Setya Novanto: Saya merasa dizalimi!
Merdeka.com - Ketua DPR Setya Novanto membantah sebagai orang yang ada dalam rekaman percakapan yang dilaporkan Menteri ESDM, Sudirman Said kepada Mahkamah Kehormatan Dewan (MKD). Dia bahkan menuding ada orang yang mengedit rekaman itu untuk menjatuhkan dirinya.
"Saya tidak pernah akui rekaman itu. Belum tentu suara saya, bisa saja diedit tujuan menyudutkan saya," kata Setnov di gedung DPR, Jakarta, Jumat (20/11).
Pada kesempatan itu, Setnov mengungkapkan jika dirinya dizalimi.
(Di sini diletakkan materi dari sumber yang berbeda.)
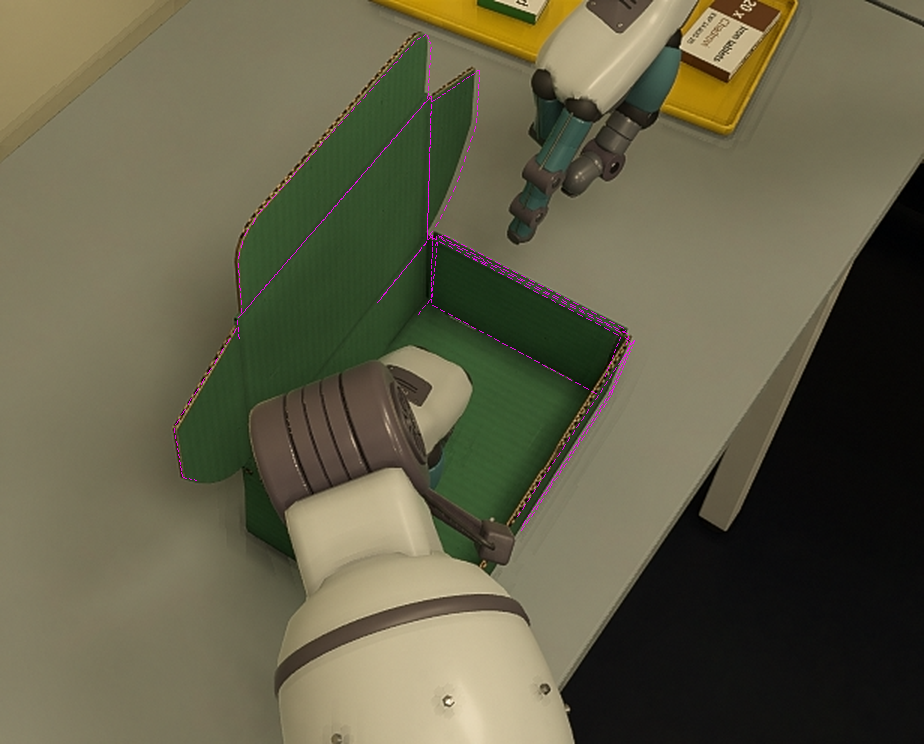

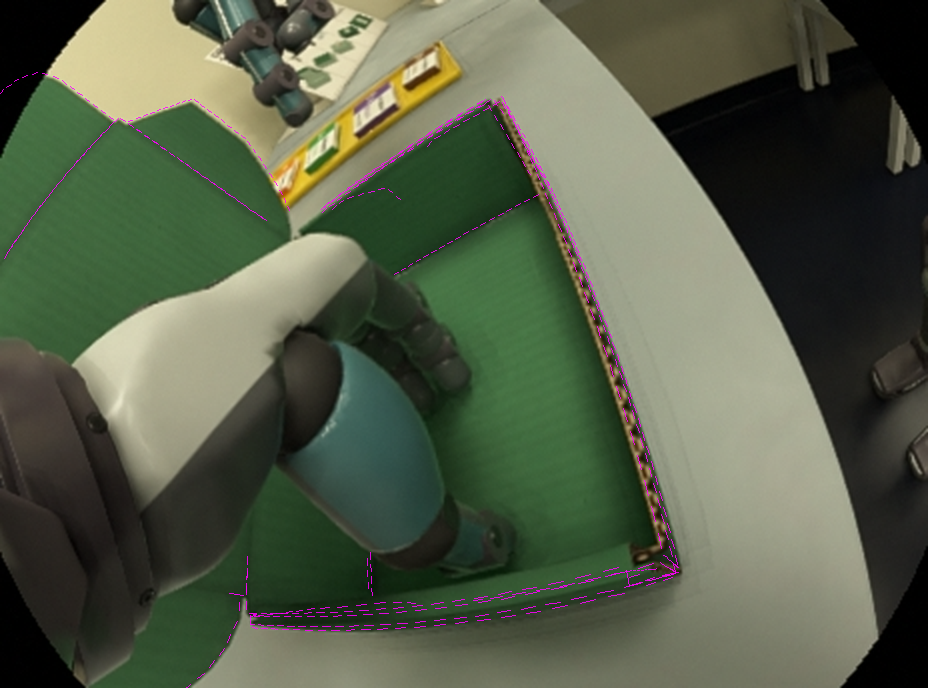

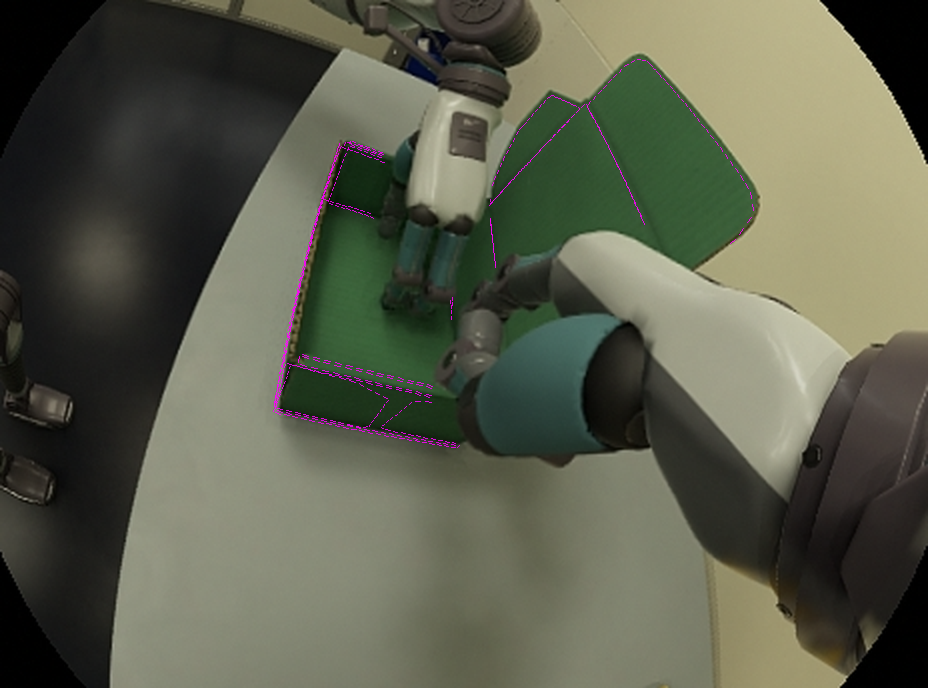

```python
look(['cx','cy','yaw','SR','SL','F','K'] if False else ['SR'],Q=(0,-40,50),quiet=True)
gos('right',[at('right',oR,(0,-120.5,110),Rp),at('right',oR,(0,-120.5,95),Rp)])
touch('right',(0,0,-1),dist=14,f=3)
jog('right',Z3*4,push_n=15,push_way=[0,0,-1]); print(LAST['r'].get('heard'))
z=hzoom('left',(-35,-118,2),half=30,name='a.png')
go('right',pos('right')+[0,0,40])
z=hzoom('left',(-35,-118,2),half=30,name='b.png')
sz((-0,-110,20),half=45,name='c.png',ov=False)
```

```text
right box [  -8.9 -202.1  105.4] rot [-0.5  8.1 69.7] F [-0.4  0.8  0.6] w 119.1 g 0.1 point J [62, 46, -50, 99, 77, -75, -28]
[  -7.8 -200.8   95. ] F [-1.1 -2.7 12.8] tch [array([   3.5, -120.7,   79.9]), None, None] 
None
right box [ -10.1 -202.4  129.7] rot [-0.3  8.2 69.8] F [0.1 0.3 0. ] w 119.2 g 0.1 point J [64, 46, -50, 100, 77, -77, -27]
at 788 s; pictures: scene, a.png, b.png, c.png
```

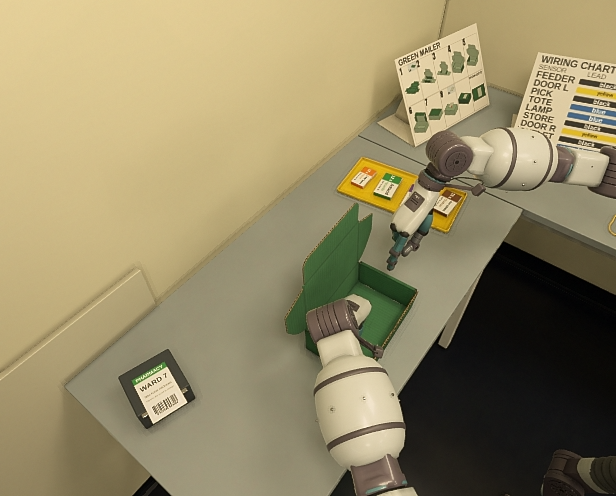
Politikus Partai Golkar ini pun mengaku telah membentuk tim hukum untuk mengevaluasi skandal pencatutan nama Presiden Jokowi dan Wakil Presiden Jusuf Kalla (JK) itu.
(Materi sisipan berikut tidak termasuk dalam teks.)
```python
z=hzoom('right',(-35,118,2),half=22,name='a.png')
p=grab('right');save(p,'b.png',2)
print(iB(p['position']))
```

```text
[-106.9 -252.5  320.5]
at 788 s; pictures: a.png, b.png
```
"Saya merasa dizalimi. Setelah membentuk tim hukum, kita sampaikan evaluasi dengan tim hukum pribadi," ungkap dia.
Di sisi lain, Setnov merasa geram jika disebut mencatutkan nama Jokowi-JK dalam lobi perpanjangan kontrak Freeport. Pasalnya, diklaim Setnov jika perpanjangan kontrak perusahaan tambang mas itu berada di tangan legislatif.
"Kenapa saya harus mencatut Presiden Jokowi mengenai perpanjangan kontrak? Ngapain harus catut? Orang perpanjangan kontrak kan harus persetujuan DPR," tandasnya.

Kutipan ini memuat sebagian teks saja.